Caroline Hermon, Head of Adoption of Artificial Intelligence and Machine Learning at SAS highlights the challenges established banks are facing in an increasingly competitive, digital world and the need to utilise innovation
It’s no secret that challenger banks and fintech companies are changing the banking industry as we know it. The main issue for today’s banking leaders is not that customers are switching to new high-street providers, such as Metro Bank, or to internet and telephone banking specialists like First Direct.
The real threat is much more insidious – and much harder to combat. A wave of next-generation digital disruptors, such as Monzo Bank and Revolut, are launching completely new types of services that eat into the most profitable parts of traditional banks’ value chains.

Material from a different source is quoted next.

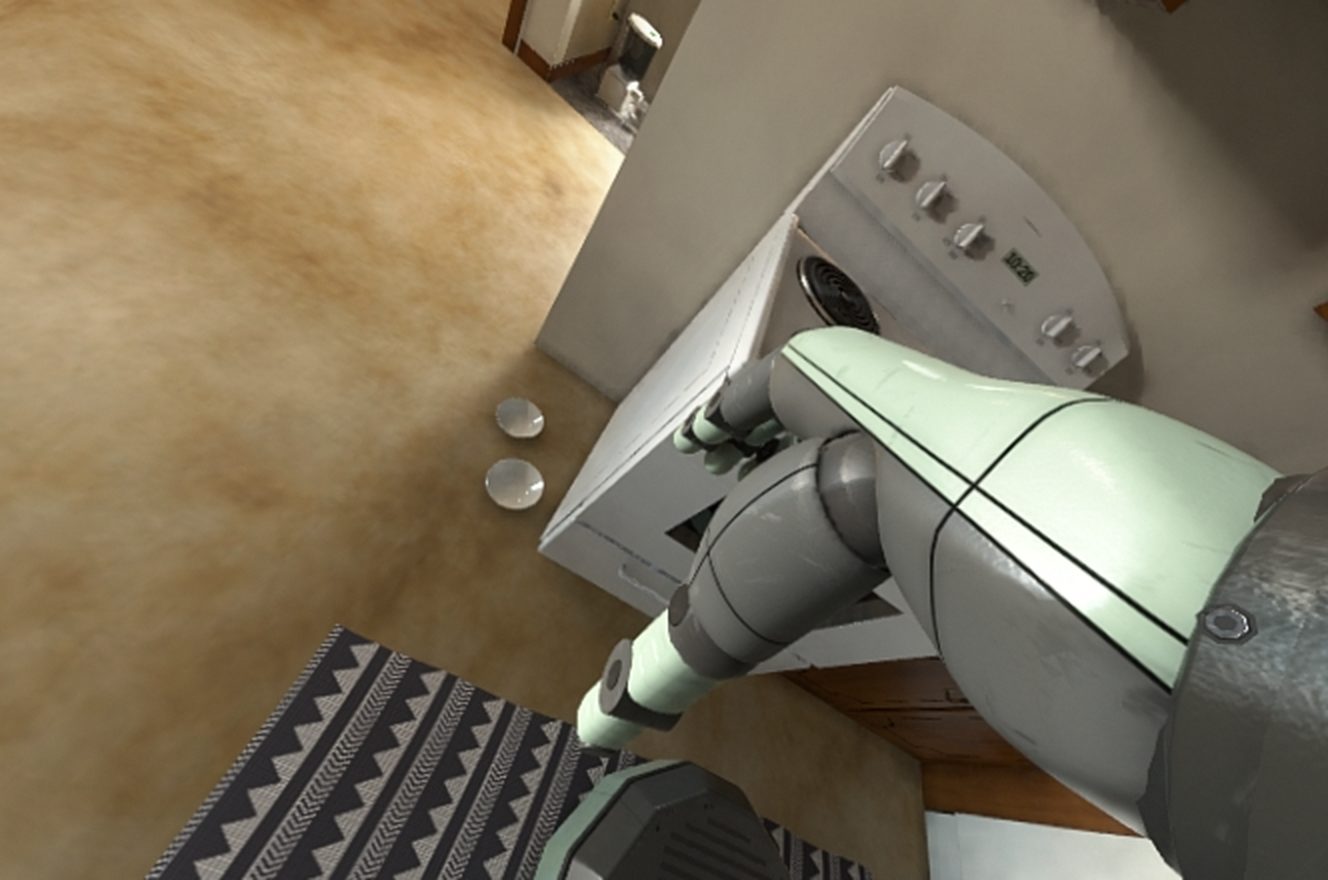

Agility, flexibility and an insatiable appetite for innovation are powering the rise of these disruptors. Many traditional banks claim to value these same qualities, yet only a handful of today’s market leaders practice what they preach in their digital strategy documents.
Banks that can’t read the writing on the wall risk becoming obsolete and seeing their market share whittled away. With data-driven innovation speeding the industry towards a future of seamless, integrated, customer-focused services, it really is time to get real or get out of the race.
Overcoming barriers to change
Many traditional banks are so focused on keeping the lights on that they fail to execute their innovation goals. Keeping a bank running profitably while satisfying the regulators is no easy task. And transformation initiatives often get pushed down the priority list.
Moreover, in the race to deliver transformation, many banks fall at the first hurdle. Their main competitive advantage – the rich data they possess about every aspect of their customers’ financial needs – is typically siloed in multiple legacy systems and managed by different departments. The task of consolidating data and establishing a central hub for business analytics is expensive, time-consuming and diverts valuable resources from run-the-bank activities.
Resistance to change is another common barrier to innovation. Automation can be an unwelcome concept for decision-makers, especially those who manage large teams and have spent years building up expertise around the bank’s legacy systems and manual processes.
But it doesn’t have to be this way. Banks that adopt a disruptor mindset recognise that machine learning and artificial intelligence are powerful tools. With the right approach, these banks can use the same technologies to both drive transformation initiatives and streamline day-to-day operations, creating a virtuous circle.
For example, analytics-powered automation is not just a tool to eliminate paperwork and reduce headcount. By freeing up time, it can also help employees focus on high-value transformational tasks, revealing new opportunities for product development and highlighting ways to build more customer-centric services.
Finding a winning formula
Traditional banks may find transformation painful. But when they do embrace change, the benefits can be huge. Analytics is key to transformation because it’s one of the unique competitive advantages that large, well-established banks have over their new rivals. With millions of customers who trust and value their services, these banks can accumulate a vast amount of incredibly rich data about customer behaviour.
Since modern analytics techniques such as deep learning are extremely data-hungry, the banks with the most data will be able to build predictive models that are far more sophisticated and accurate than their competitors. This could prove to be a decisive advantage as AI initiatives begin to take centre stage in transforming customer service.
Transformation in practice
Recent success stories illustrate the very real rewards that banks can reap from digital transformation. For example, SAS has helped RBS put timely, accurate and insightful data analysis at the heart of every decision and use customer feedback to improve its services. Now the bank is on track to become the UK’s No. 1 bank for customer service.
Similarly, Nationwide recently worked with SAS to enhance member communication. Using AI and natural language processing of customer emails, the building society identified the communication methods that produced a positive reaction – and those that created frustration. The analysis revealed that 26% of all interactions could be moved to an online process – reducing waiting times for customers while saving time and resources. What started as a proof of concept has now become a companywide initiative to use data analysis to streamline its back-office operations, develop new products and evolve its services.
Examples like these show that with the right analytics strategy, banks don’t have to make a choice between keeping the lights on and driving transformation. When banks mobilize their talent, data and expertise, they can combine innovation with efficiency and keep the disruptors at bay.